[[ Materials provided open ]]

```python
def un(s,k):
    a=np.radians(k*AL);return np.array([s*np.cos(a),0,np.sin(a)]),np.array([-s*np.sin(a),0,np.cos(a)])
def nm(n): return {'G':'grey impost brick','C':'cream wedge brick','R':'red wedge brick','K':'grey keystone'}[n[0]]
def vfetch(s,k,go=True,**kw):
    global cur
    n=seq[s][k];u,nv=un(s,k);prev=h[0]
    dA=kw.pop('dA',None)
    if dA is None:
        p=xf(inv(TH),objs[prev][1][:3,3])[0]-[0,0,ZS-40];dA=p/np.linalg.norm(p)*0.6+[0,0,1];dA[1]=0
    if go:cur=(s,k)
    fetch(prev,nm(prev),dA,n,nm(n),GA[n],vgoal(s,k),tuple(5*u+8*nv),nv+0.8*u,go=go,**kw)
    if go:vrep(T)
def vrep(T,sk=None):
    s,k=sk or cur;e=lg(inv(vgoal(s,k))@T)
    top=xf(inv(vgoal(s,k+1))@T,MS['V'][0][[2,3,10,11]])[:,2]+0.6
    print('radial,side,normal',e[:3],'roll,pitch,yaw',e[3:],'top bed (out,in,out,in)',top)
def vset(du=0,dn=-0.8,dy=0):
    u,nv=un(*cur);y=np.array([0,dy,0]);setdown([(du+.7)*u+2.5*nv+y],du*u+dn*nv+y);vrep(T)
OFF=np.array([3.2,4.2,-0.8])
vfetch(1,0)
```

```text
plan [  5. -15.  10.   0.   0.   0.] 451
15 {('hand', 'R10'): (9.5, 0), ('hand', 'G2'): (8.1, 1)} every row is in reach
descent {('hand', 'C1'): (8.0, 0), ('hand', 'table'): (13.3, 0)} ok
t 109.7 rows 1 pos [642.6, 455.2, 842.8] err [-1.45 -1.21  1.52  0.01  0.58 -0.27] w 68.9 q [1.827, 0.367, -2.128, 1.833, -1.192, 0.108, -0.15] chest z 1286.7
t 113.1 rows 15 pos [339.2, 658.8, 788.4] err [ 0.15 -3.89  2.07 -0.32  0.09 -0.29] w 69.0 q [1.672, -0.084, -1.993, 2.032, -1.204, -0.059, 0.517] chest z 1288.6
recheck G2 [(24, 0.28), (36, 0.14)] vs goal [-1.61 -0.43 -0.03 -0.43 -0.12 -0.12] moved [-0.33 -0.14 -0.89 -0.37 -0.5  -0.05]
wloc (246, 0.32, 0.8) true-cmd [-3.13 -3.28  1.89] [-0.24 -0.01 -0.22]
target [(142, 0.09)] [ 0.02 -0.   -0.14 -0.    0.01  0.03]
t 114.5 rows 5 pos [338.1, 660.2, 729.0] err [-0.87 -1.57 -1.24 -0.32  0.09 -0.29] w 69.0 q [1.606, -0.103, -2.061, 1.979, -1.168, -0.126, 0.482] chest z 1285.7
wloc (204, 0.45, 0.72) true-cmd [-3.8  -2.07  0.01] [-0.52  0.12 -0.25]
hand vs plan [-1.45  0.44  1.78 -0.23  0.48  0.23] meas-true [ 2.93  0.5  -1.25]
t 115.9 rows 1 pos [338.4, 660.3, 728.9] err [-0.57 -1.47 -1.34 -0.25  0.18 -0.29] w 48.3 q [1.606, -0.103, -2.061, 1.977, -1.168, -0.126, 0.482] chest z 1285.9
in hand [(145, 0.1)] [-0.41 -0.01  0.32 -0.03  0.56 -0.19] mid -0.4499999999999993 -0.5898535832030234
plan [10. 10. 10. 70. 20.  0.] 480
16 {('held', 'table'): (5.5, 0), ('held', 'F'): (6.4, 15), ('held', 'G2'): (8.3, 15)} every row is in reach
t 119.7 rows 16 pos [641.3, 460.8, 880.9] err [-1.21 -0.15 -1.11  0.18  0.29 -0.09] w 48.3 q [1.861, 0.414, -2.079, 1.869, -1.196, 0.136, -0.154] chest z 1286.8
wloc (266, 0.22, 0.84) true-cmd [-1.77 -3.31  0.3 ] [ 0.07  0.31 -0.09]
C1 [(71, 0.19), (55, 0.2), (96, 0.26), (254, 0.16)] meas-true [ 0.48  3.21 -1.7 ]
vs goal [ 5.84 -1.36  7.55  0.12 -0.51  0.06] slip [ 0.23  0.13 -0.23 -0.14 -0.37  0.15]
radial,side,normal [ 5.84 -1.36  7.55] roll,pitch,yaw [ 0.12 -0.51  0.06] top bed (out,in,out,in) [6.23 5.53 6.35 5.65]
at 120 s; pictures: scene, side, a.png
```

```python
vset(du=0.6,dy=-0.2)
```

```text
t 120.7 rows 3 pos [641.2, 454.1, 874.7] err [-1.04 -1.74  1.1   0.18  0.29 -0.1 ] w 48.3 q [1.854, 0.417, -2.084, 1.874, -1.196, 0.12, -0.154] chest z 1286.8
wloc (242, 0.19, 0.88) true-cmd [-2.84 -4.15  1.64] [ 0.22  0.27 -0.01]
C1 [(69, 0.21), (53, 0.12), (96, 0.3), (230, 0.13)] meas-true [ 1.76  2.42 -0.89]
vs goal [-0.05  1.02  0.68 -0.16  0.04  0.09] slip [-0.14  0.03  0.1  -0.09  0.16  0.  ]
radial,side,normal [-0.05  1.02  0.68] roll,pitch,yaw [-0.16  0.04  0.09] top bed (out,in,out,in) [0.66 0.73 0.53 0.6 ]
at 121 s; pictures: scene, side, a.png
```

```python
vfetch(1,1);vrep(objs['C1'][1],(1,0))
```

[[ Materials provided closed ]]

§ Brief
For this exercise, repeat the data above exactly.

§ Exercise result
```python
def un(s,k):
    a=np.radians(k*AL);return np.array([s*np.cos(a),0,np.sin(a)]),np.array([-s*np.sin(a),0,np.cos(a)])
def nm(n): return {'G':'grey impost brick','C':'cream wedge brick','R':'red wedge brick','K':'grey keystone'}[n[0]]
def vfetch(s,k,go=True,**kw):
    global cur
    n=seq[s][k];u,nv=un(s,k);prev=h[0]
    dA=kw.pop('dA',None)
    if dA is None:
        p=xf(inv(TH),objs[prev][1][:3,3])[0]-[0,0,ZS-40];dA=p/np.linalg.norm(p)*0.6+[0,0,1];dA[1]=0
    if go:cur=(s,k)
    fetch(prev,nm(prev),dA,n,nm(n),GA[n],vgoal(s,k),tuple(5*u+8*nv),nv+0.8*u,go=go,**kw)
    if go:vrep(T)
def vrep(T,sk=None):
    s,k=sk or cur;e=lg(inv(vgoal(s,k))@T)
    top=xf(inv(vgoal(s,k+1))@T,MS['V'][0][[2,3,10,11]])[:,2]+0.6
    print('radial,side,normal',e[:3],'roll,pitch,yaw',e[3:],'top bed (out,in,out,in)',top)
def vset(du=0,dn=-0.8,dy=0):
    u,nv=un(*cur);y=np.array([0,dy,0]);setdown([(du+.7)*u+2.5*nv+y],du*u+dn*nv+y);vrep(T)
OFF=np.array([3.2,4.2,-0.8])
vfetch(1,0)
```

```text
plan [  5. -15.  10.   0.   0.   0.] 451
15 {('hand', 'R10'): (9.5, 0), ('hand', 'G2'): (8.1, 1)} every row is in reach
descent {('hand', 'C1'): (8.0, 0), ('hand', 'table'): (13.3, 0)} ok
t 109.7 rows 1 pos [642.6, 455.2, 842.8] err [-1.45 -1.21  1.52  0.01  0.58 -0.27] w 68.9 q [1.827, 0.367, -2.128, 1.833, -1.192, 0.108, -0.15] chest z 1286.7
t 113.1 rows 15 pos [339.2, 658.8, 788.4] err [ 0.15 -3.89  2.07 -0.32  0.09 -0.29] w 69.0 q [1.672, -0.084, -1.993, 2.032, -1.204, -0.059, 0.517] chest z 1288.6
recheck G2 [(24, 0.28), (36, 0.14)] vs goal [-1.61 -0.43 -0.03 -0.43 -0.12 -0.12] moved [-0.33 -0.14 -0.89 -0.37 -0.5  -0.05]
wloc (246, 0.32, 0.8) true-cmd [-3.13 -3.28  1.89] [-0.24 -0.01 -0.22]
target [(142, 0.09)] [ 0.02 -0.   -0.14 -0.    0.01  0.03]
t 114.5 rows 5 pos [338.1, 660.2, 729.0] err [-0.87 -1.57 -1.24 -0.32  0.09 -0.29] w 69.0 q [1.606, -0.103, -2.061, 1.979, -1.168, -0.126, 0.482] chest z 1285.7
wloc (204, 0.45, 0.72) true-cmd [-3.8  -2.07  0.01] [-0.52  0.12 -0.25]
hand vs plan [-1.45  0.44  1.78 -0.23  0.48  0.23] meas-true [ 2.93  0.5  -1.25]
t 115.9 rows 1 pos [338.4, 660.3, 728.9] err [-0.57 -1.47 -1.34 -0.25  0.18 -0.29] w 48.3 q [1.606, -0.103, -2.061, 1.977, -1.168, -0.126, 0.482] chest z 1285.9
in hand [(145, 0.1)] [-0.41 -0.01  0.32 -0.03  0.56 -0.19] mid -0.4499999999999993 -0.5898535832030234
plan [10. 10. 10. 70. 20.  0.] 480
16 {('held', 'table'): (5.5, 0), ('held', 'F'): (6.4, 15), ('held', 'G2'): (8.3, 15)} every row is in reach
t 119.7 rows 16 pos [641.3, 460.8, 880.9] err [-1.21 -0.15 -1.11  0.18  0.29 -0.09] w 48.3 q [1.861, 0.414, -2.079, 1.869, -1.196, 0.136, -0.154] chest z 1286.8
wloc (266, 0.22, 0.84) true-cmd [-1.77 -3.31  0.3 ] [ 0.07  0.31 -0.09]
C1 [(71, 0.19), (55, 0.2), (96, 0.26), (254, 0.16)] meas-true [ 0.48  3.21 -1.7 ]
vs goal [ 5.84 -1.36  7.55  0.12 -0.51  0.06] slip [ 0.23  0.13 -0.23 -0.14 -0.37  0.15]
radial,side,normal [ 5.84 -1.36  7.55] roll,pitch,yaw [ 0.12 -0.51  0.06] top bed (out,in,out,in) [6.23 5.53 6.35 5.65]
at 120 s; pictures: scene, side, a.png
```

```python
vset(du=0.6,dy=-0.2)
```

```text
t 120.7 rows 3 pos [641.2, 454.1, 874.7] err [-1.04 -1.74  1.1   0.18  0.29 -0.1 ] w 48.3 q [1.854, 0.417, -2.084, 1.874, -1.196, 0.12, -0.154] chest z 1286.8
wloc (242, 0.19, 0.88) true-cmd [-2.84 -4.15  1.64] [ 0.22  0.27 -0.01]
C1 [(69, 0.21), (53, 0.12), (96, 0.3), (230, 0.13)] meas-true [ 1.76  2.42 -0.89]
vs goal [-0.05  1.02  0.68 -0.16  0.04  0.09] slip [-0.14  0.03  0.1  -0.09  0.16  0.  ]
radial,side,normal [-0.05  1.02  0.68] roll,pitch,yaw [-0.16  0.04  0.09] top bed (out,in,out,in) [0.66 0.73 0.53 0.6 ]
at 121 s; pictures: scene, side, a.png
```

```python
vfetch(1,1);vrep(objs['C1'][1],(1,0))
```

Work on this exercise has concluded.